Ricardo (RickyT), Thursday, 29 April 2004 15:22 (nineteen years ago) link

Now, now. You're all cunts.

NA (Nick A.), Thursday, 29 April 2004 15:22 (nineteen years ago) link

I was going to laugh, but then I remembered that I am mean-spirited and completely serious.

Jerry the Nipper (Jerrynipper), Thursday, 29 April 2004 15:23 (nineteen years ago) link

Do your work!

N. (nickdastoor), Thursday, 29 April 2004 15:23 (nineteen years ago) link

yes everyone knows it so why do you feel the need to continually say it?

oops (Oops), Thursday, 29 April 2004 15:23 (nineteen years ago) link

Incidentally when/where was it decided that 'Chav' was the definitive name for your baseball capped, reebok trainered youth?
I hadn't heard the word till a couple of weeks ago and now I hear it all the time.
It's long overdue I think.

Bidfurd, Thursday, 29 April 2004 15:26 (nineteen years ago) link

When "laughing at poor people is almost impossible to do good-naturedly", isn't it reasonable to assume someone who laughs at poor people is being mean-sprited?

I don't think this is just about laughing / joking, either, it's about using class to belittle and humiliate.

Tim (Tim), Thursday, 29 April 2004 15:27 (nineteen years ago) link

Incidentally when/where was it decided that 'Chav' was the definitive name for your baseball capped, reebok trainered youth?
I hadn't heard the word till a couple of weeks ago and now I hear it all the time.

I blame Norman Ph4y.

N. (nickdastoor), Thursday, 29 April 2004 15:31 (nineteen years ago) link

Many xposts later:

1. The responses to JtN are [fill in blank and win a prize]

2. I have never heard of a 'Chav'.

3. When I was growing up, it was all miners from Nottingham and council estate kids. No-one would have dared laugh at working-class people. They would never have got away with it. Whether they do now, I don't know.

4. I don't think I would like Energy Flash.

I think I find it impossible to imagine how the stuff in there about the Detroit techno scene is v. interesting.

the bluefox, Thursday, 29 April 2004 15:44 (nineteen years ago) link

BTW, the responses I was referring to are now a long way upthread: they are not by eg. Tim H.

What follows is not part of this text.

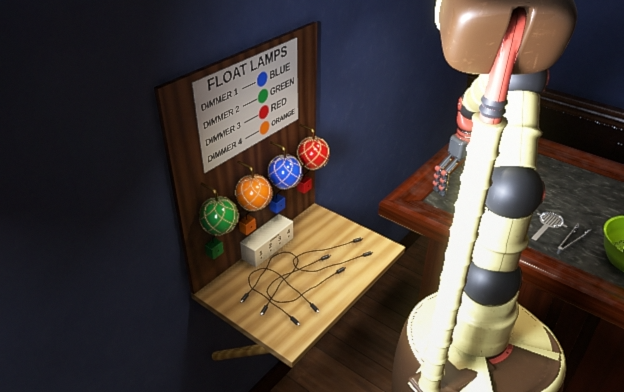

The prize still stands. Or perhaps it has fallen.

the bluefox, Thursday, 29 April 2004 15:51 (nineteen years ago) link

I mean, I watch Chapelle's Show every week and laugh my ass off.

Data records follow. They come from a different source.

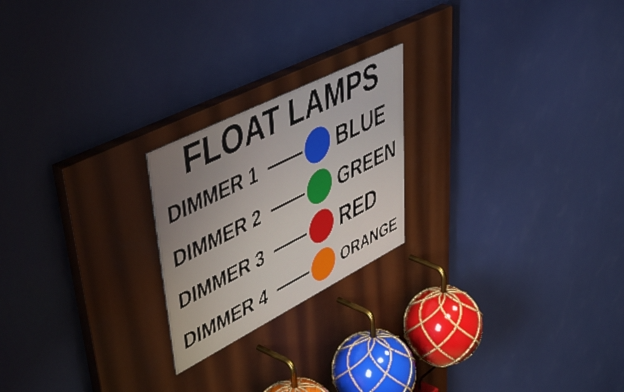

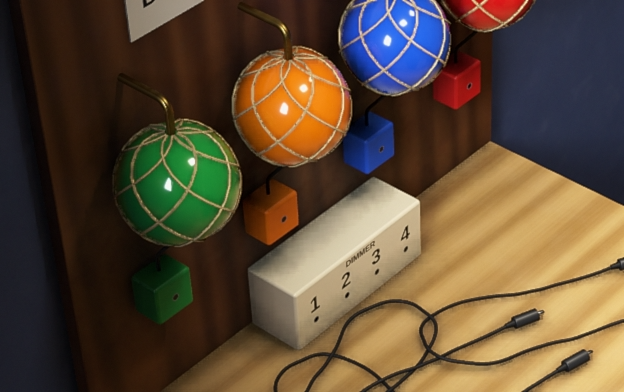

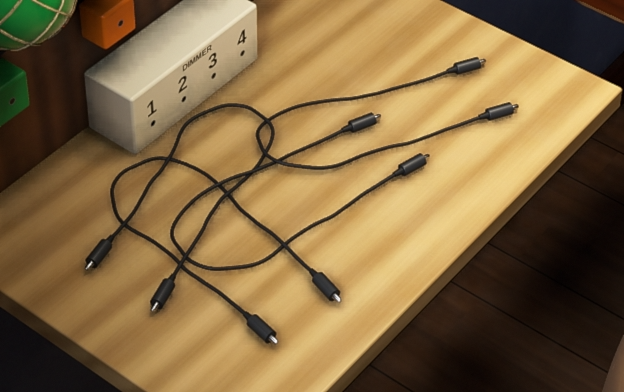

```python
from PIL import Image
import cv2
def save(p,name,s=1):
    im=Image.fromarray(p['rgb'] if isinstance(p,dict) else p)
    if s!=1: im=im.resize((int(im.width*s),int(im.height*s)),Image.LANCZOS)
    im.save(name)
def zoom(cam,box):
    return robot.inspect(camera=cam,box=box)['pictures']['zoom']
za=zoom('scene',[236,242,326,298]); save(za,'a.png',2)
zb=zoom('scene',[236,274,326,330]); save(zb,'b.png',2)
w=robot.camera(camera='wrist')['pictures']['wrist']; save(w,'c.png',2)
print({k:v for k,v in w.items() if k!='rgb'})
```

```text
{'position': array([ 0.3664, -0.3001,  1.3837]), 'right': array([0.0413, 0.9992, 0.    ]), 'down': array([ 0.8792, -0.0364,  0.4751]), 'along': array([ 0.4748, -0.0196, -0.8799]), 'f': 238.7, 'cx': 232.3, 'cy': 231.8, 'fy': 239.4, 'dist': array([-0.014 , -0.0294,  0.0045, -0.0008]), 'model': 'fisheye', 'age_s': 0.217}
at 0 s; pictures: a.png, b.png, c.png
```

"Is Dan Perry gon' hafta choke a bitch?"

Clarke B. (Clarke B.), Thursday, 29 April 2004 16:01 (nineteen years ago) link

I don't find Oops offensive. I can't recall an occasion when I ever have. In fact, I often find people's reactions to his jocular ways completely overblown.

As for the proles, well...um...okay, right now I got nothing.

nickalicious (nickalicious), Thursday, 29 April 2004 16:03 (nineteen years ago) link

This topic though kinda hits on why I love "yo momma" jokes. They cover all bases. We've got "yo momma is so poor" jokes, "yo momma is so fat" jokes, "yo momma is so dumb" jokes, it's the equal opportunity hate comedy.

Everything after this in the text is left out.